Modélisation du Syndrome d'Alström à partir de cellules souches pluripotentes humaines pour l'identification de cibles moléculaires d'intérêt thérapeutique
Auteur / Autrice : | Elie Frank |
Direction : | Karim Ben M'Barek, Christelle Monville |
Type : | Thèse de doctorat |
Discipline(s) : | Immunologie |
Date : | Soutenance le 21/11/2024 |
Etablissement(s) : | université Paris-Saclay |
Ecole(s) doctorale(s) : | École doctorale Innovation thérapeutique : du fondamental à l'appliqué |
Partenaire(s) de recherche : | Laboratoire : Institut des Cellules Souches pour le Traitement et l’Etude des maladies Monogéniques (Evry, Essonne) |
Référent : Université d'Évry Val d'Essonne | |
graduate school : Université Paris-Saclay. Graduate School Santé et médicament (2020-....) | |
Jury : | Président / Présidente : Muriel Perron |
Examinateurs / Examinatrices : Delphine Bohl, Afsaneh Gaillard, Jean-Michel Rozet, Frank Yates | |
Rapporteurs / Rapporteuses : Delphine Bohl, Afsaneh Gaillard |
Mots clés
Résumé
Le syndrome d'Alström (SA) est une maladie monogénique récessive multi-systémique, caractérisée notamment par une perte de l'audition et de la vue, une obésité, un diabète de type 2, une cardiomyopathie et une insuffisance hépatique et rénale progressive.
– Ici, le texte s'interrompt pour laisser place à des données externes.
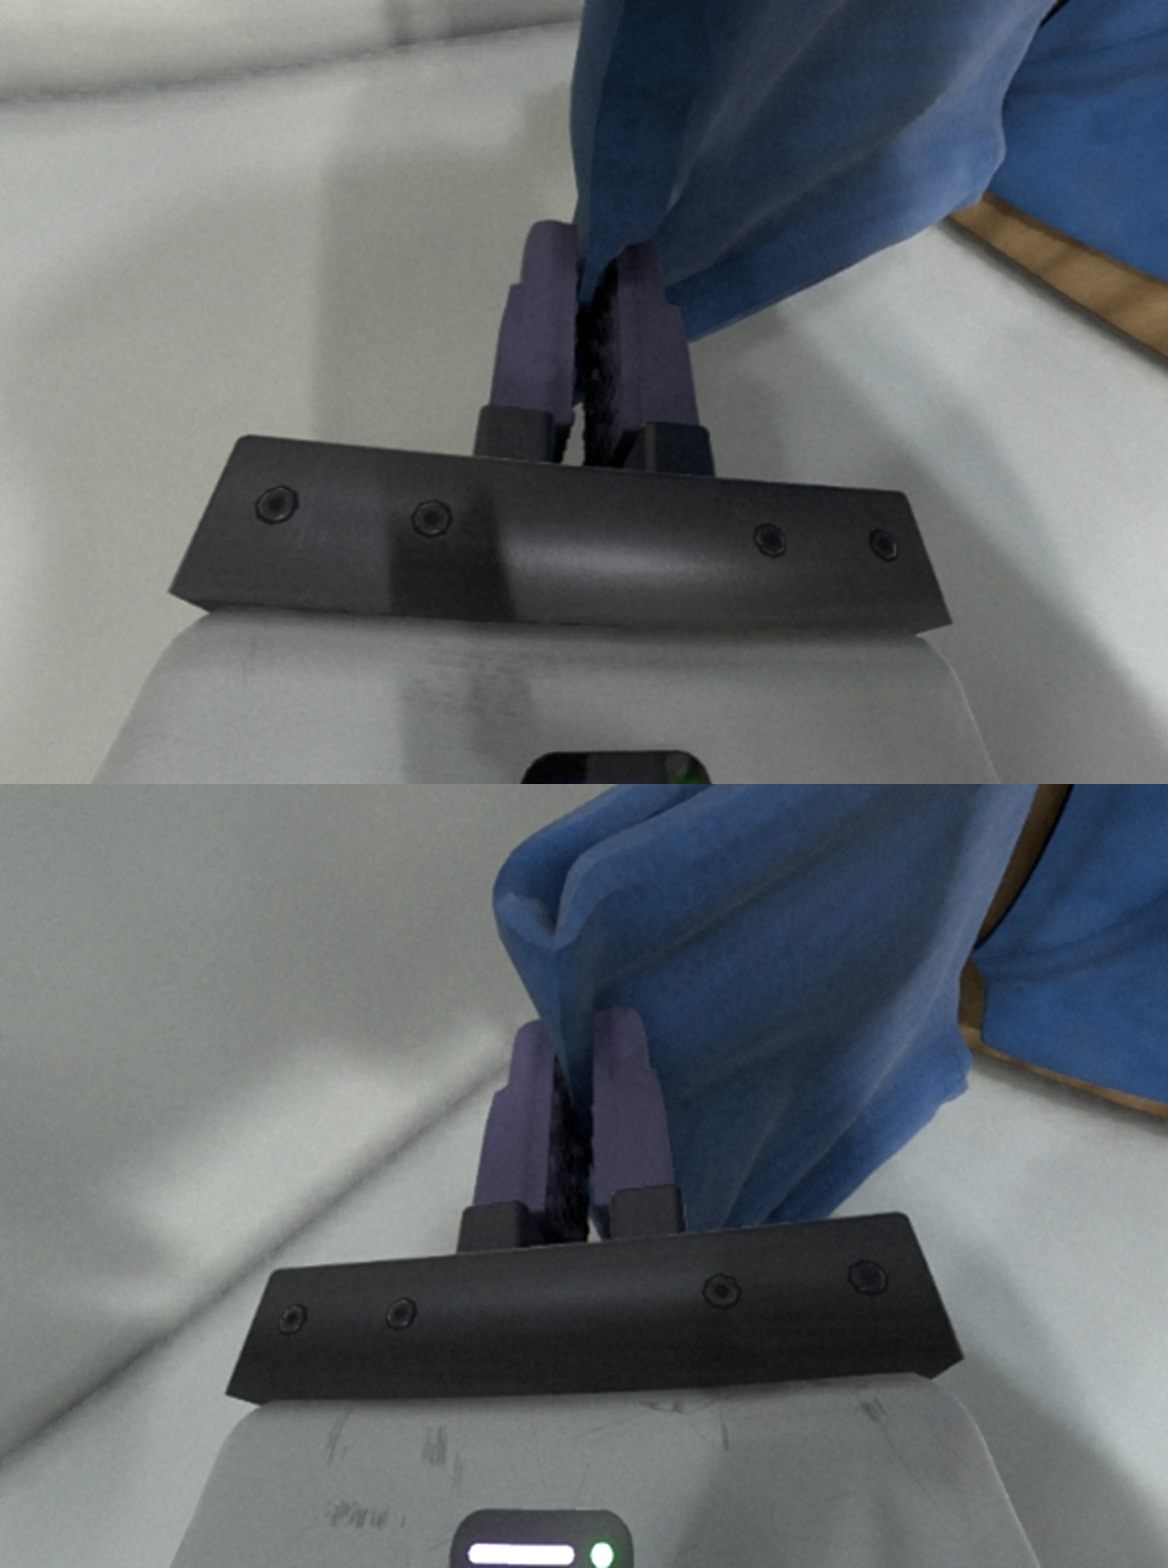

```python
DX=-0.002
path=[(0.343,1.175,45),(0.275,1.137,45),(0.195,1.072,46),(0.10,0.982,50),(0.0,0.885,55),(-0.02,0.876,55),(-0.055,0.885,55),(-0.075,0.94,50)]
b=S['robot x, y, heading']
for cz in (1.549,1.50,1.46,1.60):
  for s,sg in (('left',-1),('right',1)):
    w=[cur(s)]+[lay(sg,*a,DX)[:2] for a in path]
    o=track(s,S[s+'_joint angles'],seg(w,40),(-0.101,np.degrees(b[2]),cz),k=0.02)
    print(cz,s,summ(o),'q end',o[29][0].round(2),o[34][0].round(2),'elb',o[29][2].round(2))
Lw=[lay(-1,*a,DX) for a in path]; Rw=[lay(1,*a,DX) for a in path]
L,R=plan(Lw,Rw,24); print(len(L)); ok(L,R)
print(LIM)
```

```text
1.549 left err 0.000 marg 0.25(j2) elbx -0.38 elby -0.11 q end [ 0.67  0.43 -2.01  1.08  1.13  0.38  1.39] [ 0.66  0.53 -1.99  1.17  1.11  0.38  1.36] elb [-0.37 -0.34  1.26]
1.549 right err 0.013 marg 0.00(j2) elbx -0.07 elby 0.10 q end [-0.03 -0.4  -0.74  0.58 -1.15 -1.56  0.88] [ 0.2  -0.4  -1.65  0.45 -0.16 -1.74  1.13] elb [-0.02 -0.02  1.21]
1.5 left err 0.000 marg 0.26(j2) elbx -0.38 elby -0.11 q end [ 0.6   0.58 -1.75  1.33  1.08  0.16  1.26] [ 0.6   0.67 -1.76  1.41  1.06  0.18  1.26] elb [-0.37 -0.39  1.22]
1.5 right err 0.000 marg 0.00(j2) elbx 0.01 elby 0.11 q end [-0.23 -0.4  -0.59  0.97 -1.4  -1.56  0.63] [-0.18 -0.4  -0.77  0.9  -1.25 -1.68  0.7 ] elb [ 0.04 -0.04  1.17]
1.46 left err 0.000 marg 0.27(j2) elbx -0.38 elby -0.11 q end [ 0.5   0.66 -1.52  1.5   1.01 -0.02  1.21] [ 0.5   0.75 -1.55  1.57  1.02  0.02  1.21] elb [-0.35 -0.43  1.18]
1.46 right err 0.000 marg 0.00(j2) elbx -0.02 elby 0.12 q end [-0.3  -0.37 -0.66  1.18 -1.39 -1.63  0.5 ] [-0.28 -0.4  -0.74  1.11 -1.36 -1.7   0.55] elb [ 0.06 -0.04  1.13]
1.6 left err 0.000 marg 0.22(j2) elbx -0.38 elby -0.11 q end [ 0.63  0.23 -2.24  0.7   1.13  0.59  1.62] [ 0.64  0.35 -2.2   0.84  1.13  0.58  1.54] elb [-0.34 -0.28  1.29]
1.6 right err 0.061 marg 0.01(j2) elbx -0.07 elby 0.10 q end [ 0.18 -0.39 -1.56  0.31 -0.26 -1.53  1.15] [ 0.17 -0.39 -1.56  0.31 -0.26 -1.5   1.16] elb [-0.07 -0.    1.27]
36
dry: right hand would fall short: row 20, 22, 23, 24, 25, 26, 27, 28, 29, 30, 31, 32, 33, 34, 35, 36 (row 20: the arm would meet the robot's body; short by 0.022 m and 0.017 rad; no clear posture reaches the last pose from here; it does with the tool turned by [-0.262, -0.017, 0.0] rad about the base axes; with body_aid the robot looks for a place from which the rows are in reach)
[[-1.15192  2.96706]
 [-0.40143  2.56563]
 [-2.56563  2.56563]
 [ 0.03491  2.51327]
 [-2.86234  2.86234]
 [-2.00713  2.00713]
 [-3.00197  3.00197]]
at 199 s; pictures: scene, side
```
Les symptômes affectant la vision se développent dès les premières semaines après la naissance et mènent progressivement à une perte totale de la vue. À l'heure actuelle, aucun traitement ne permet de soigner cette maladie et seules des solutions permettant de réduire les effets des symptômes peuvent être proposées.L'objet de la thèse est de mettre au point un modèle cellulaire du SA dans le but de comprendre les mécanismes moléculaires entrainant la maladie et d'identifier des cibles thérapeutiques.Nous avons obtenu différents clones présentant des mutations pathologiques ou de novo à l'aide de systèmes d'édition génomique associés à CRISPR/Cas9. Nous avons caractérisé ces clones modèles en cherchant à identifier des marqueurs phénotypiques particuliers au sein des CSPih. Les mutations engendrées ne provoquent pas de changement des propriétés de ces cellules.Dans un second temps, toujours dans le but d'identifier un phénotype pathologique, nous avons différencié les lignées de CSPih modèles en cellules de l'EPR. Là encore, nous n'avons pas identifié de marqueur phénotypique spécifique. Enfin, nous avons différencié les lignées de CSPih modèles en organoïdes neuro-rétiniens afin d'étudier le développement des cellules rétiniennes au sein de ces structures avec une attention particulière apportée aux photorécepteurs. Nous avons ainsi pu constater une absence ou une réduction d'expression des opsines caractéristiques des cônes et des bâtonnets dans les organoïdes issus de CSPih mutées dans ALMS1. De plus, ces organoïdes présentent une mortalité cellulaire accrue par rapport aux organoïdes issus des lignées de CSPih saines. Ces éléments laissent penser que les photorécepteurs dégénèrent durant leur différenciation au sein des organoïdes. Les mécanismes par lesquels les mutations dans ALMS1 entrainent cette dégénérescence ne sont pas élucidés à l'heure actuelle.Les modèles cellulaires du SA présentés dans cette thèse reproduisent donc un phénotype pathologique et seront des outils précieux pour la compréhension des mécanismes responsables des symptômes visuels de la maladie et pavent la voie à des stratégies de criblage visant à identifier de nouvelles cibles thérapeutiques.